"Empiezo a considerar la naturaleza en su pureza original y a comprender que la expresión suprema del arte es la simplicidad". Albrecht Dürer

"Soy un viajero en el desierto solitario - No es nada especial - Puedo soportar el viento - Puedo soportar la sed - Y el sol - Sé cómo avanzar y caminar - Hasta el ocaso - En el desierto, plano y vacío, donde nada se da - Mi cabeza está alerta, despierta - He subido y bajado las montañas donde nací - Sé en qué cuevas se esconde el agua - Estas preocupaciones son mis amigas - Siempre estoy en buena relación con ellas y eso da lugar a las historias de mi vida".

Volviendo la vista hacia la añada 2023, escucho a Tinariwen, este grupo nacido en el desierto que canta en Tamachek, la lengua tuareg. Tres noches en el desierto, hace mucho tiempo, me hicieron tocar con los dedos un modo de vida fascinante, capaz de sobrevivir en condiciones extremas. Pero pensar que la palabra "desierto" podría ser algún día en la que más pensaría en el último año, eso no lo habría imaginado.

Aquí estamos, me estás imaginando como un tuareg, sentado frente a mi tienda, viendo el amanecer sobre el desierto, intentando encontrarle sentido a mi (super)vivencia... Me pregunto si la vestimenta de los Fremen que se encuentra en... AliExpress, ¿funciona? No hay lluvia, de acuerdo. Pero perder el sentido del humor, ¡nunca! Además, hemos tenido ventajas –hay que admitirlo– y la temporada de baños de mar fue grandiosa.

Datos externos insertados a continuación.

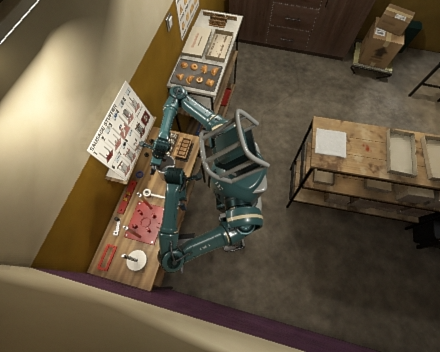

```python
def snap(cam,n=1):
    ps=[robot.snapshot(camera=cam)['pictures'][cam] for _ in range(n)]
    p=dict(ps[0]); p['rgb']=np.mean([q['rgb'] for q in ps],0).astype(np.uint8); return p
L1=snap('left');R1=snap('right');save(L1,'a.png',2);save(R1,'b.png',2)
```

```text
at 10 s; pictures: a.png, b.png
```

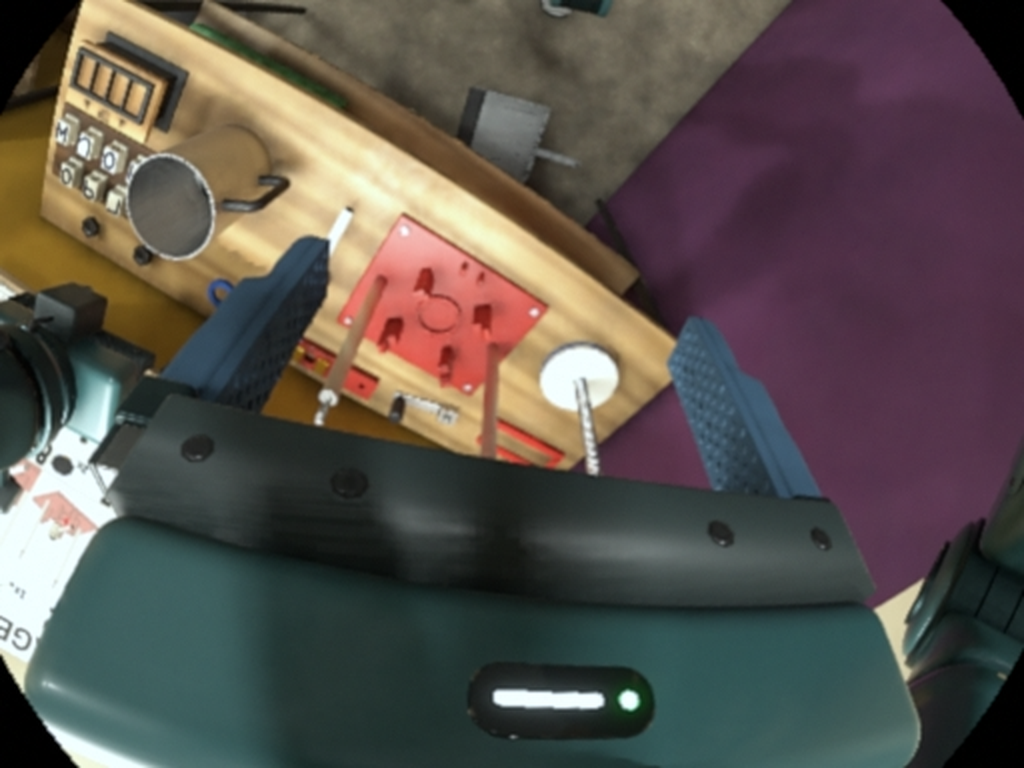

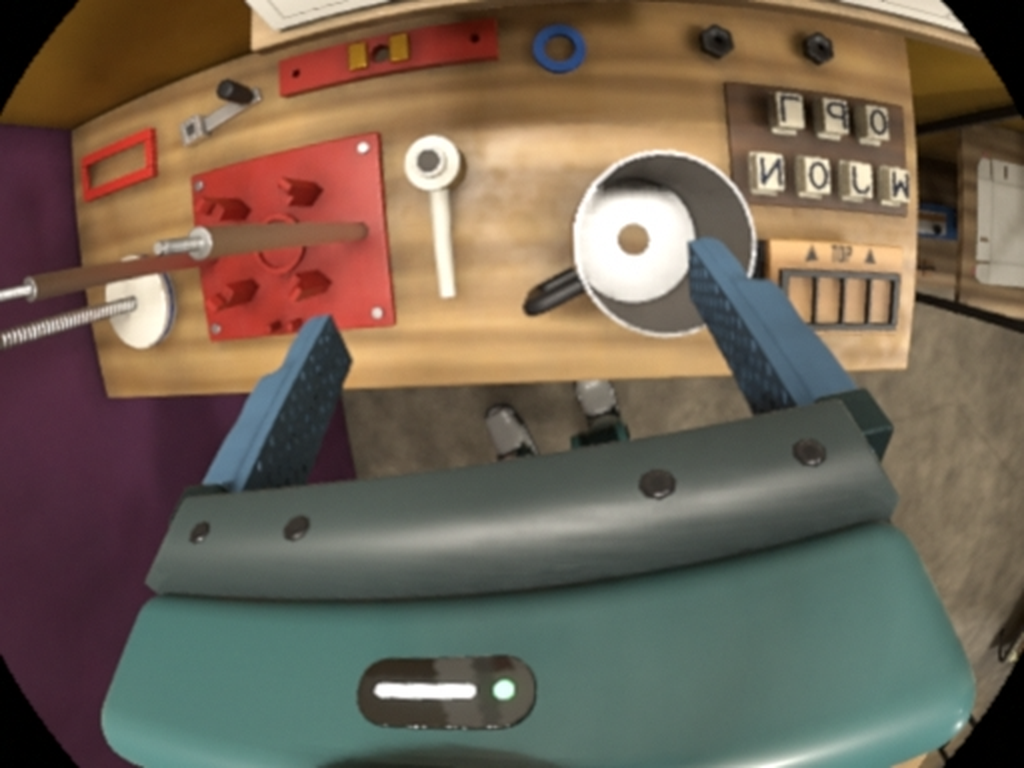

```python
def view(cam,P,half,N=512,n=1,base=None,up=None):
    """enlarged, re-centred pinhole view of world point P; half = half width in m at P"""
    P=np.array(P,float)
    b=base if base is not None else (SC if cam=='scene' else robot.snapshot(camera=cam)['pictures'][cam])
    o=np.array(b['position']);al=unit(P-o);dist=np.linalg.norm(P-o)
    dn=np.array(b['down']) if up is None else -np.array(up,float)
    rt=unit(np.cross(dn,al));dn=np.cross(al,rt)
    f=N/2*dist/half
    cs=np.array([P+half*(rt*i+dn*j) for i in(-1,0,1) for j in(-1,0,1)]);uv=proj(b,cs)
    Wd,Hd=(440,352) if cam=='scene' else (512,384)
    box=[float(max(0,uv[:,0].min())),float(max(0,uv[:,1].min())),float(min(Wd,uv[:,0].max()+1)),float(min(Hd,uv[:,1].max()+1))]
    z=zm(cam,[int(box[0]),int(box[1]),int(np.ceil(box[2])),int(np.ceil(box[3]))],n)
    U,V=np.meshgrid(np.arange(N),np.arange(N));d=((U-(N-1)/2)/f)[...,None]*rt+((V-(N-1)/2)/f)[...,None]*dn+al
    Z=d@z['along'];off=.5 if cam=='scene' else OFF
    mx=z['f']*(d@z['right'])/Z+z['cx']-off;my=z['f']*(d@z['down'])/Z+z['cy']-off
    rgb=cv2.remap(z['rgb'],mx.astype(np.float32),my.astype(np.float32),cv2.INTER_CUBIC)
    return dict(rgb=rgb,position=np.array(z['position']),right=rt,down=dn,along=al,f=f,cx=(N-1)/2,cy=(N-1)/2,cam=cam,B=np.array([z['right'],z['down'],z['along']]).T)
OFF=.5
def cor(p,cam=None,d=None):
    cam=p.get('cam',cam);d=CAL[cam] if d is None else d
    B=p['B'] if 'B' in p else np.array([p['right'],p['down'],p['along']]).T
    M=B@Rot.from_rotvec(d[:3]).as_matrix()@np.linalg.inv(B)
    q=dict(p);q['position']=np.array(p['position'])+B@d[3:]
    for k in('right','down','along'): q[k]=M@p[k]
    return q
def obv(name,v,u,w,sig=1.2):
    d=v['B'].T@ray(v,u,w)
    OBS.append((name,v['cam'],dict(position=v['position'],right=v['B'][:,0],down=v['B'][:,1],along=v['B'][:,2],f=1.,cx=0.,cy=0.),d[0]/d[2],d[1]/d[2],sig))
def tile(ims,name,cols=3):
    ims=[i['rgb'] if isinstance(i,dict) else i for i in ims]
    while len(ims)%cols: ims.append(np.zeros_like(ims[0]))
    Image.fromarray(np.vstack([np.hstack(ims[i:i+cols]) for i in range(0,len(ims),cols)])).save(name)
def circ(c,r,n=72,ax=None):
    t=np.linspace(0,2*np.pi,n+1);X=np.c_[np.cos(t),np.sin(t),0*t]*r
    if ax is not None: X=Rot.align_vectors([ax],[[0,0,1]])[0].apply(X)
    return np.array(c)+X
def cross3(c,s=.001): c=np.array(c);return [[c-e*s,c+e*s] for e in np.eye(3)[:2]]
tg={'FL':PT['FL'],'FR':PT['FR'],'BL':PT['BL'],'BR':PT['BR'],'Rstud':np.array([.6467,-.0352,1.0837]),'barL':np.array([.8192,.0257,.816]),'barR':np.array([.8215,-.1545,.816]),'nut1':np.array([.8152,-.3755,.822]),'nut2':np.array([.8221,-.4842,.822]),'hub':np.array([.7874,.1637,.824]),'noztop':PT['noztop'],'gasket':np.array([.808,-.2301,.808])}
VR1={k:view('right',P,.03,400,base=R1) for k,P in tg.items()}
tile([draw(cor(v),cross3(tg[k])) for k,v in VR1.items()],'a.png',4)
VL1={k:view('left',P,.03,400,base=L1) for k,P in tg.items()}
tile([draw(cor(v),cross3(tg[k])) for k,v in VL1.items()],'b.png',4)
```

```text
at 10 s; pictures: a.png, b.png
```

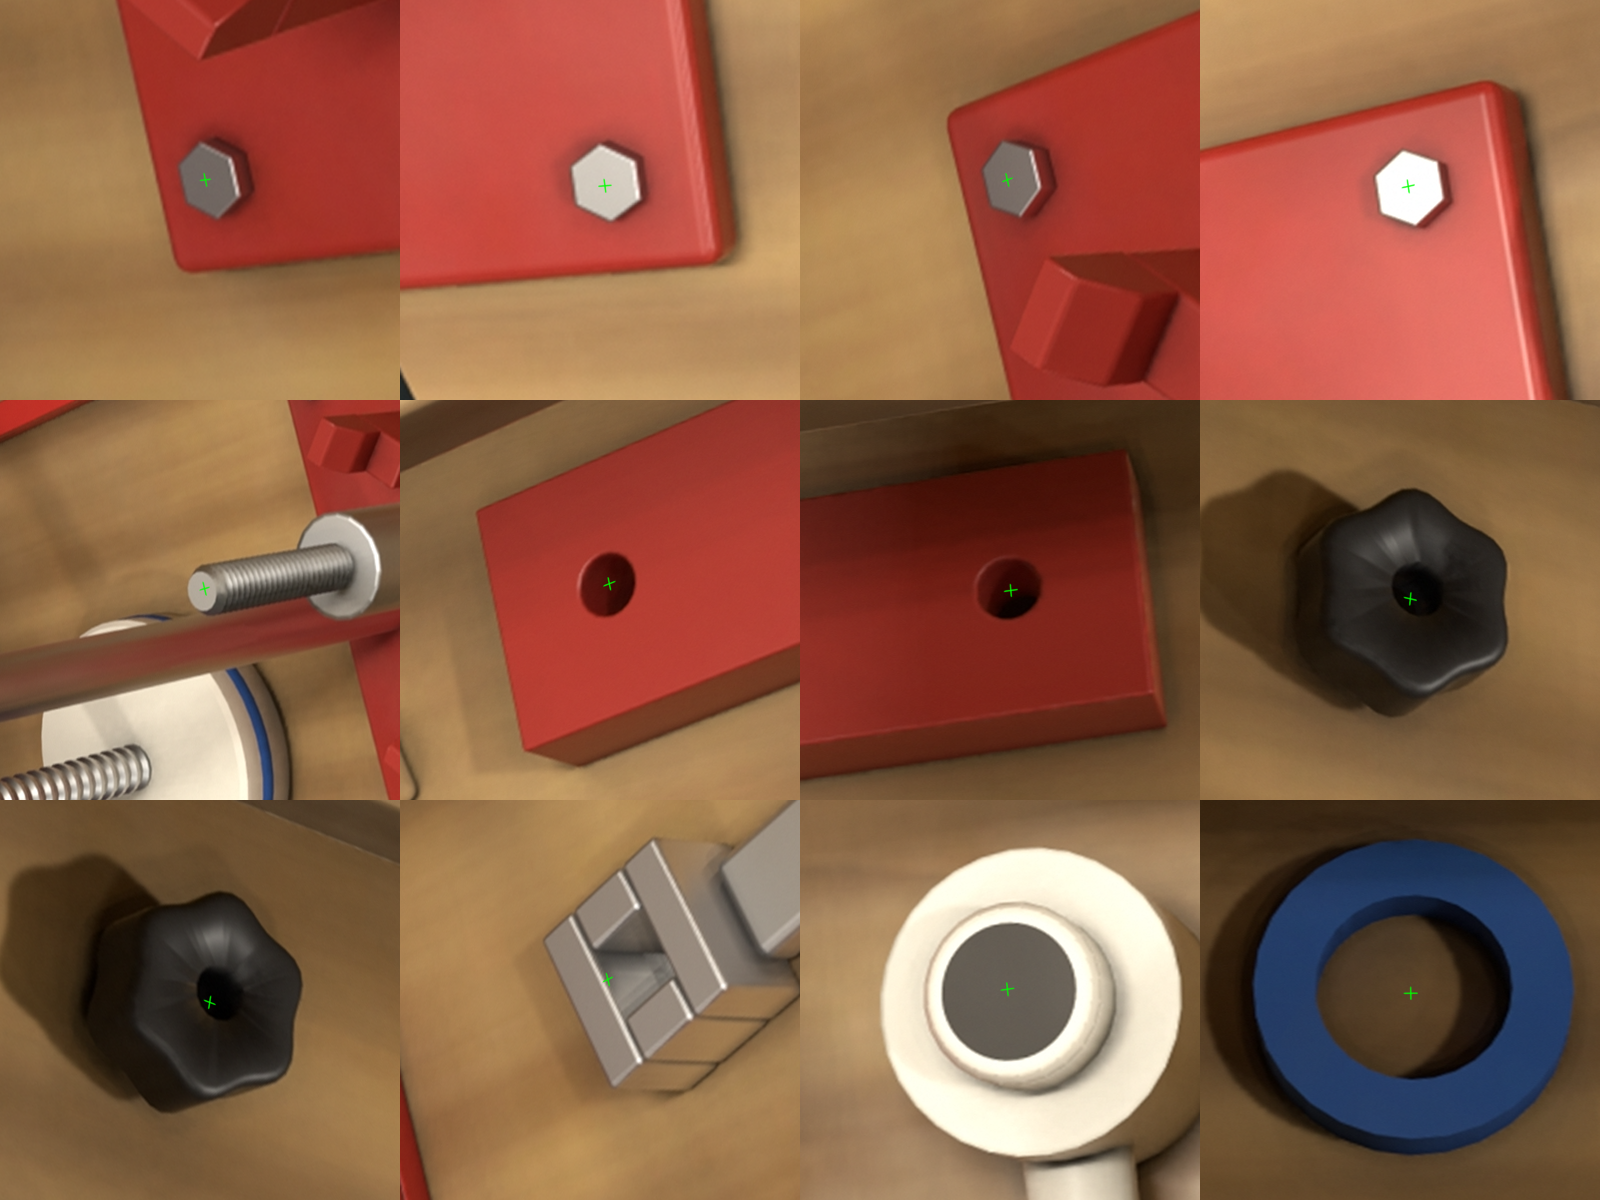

En Perpignan, apenas cayeron 245 mm de lluvia en 12 meses, es el año más seco desde 1929, inicio de los registros meteorológicos. En pocas palabras, ha llovido la mitad de la media. El desierto avanza (te has librado de una referencia a France Gall) y estamos en la primera trinchera de la guerra climática que se avecina. El clima aquí se examina ahora a nivel de "mesoclima" y en 2023, cuanto más hacia Limoux, más humedad. Cuanto más hacia Narbonne, más sequía.

Mueren los árboles, mueren las plantas, incluso aquellas que creíamos adaptadas (el romero, en plena floración, está agonizando en algunos suelos...), los ríos son ahora "oueds", secos desde hace meses. En cuanto a los caracoles, creo que no tendremos otra opción que reintroducirlos si la situación evoluciona.

Pero la vid resiste.

Respeto y humildad ante esta planta, esta liana que soporta tantos climas diferentes, desde el más húmedo hasta el más seco. Oh, no está lozana, los sarmientos son minúsculos y este invierno las tijeras los podan sin esfuerzo. Está "mala", como dicen los mayores, por la tarde, en el banco frente a la iglesia. Sin agua, toda iniciativa de ayuda –y por ende de fertilizante– está destinada al fracaso. Esta añada solo ha tenido una ventaja: simplificar su relato. No hemos visto el agua hasta el punto de olvidar la sensación de la lluvia. Rara vez ha hecho tanto calor. Realmente hemos sentido el viento del desierto, su polvo y su fuerza.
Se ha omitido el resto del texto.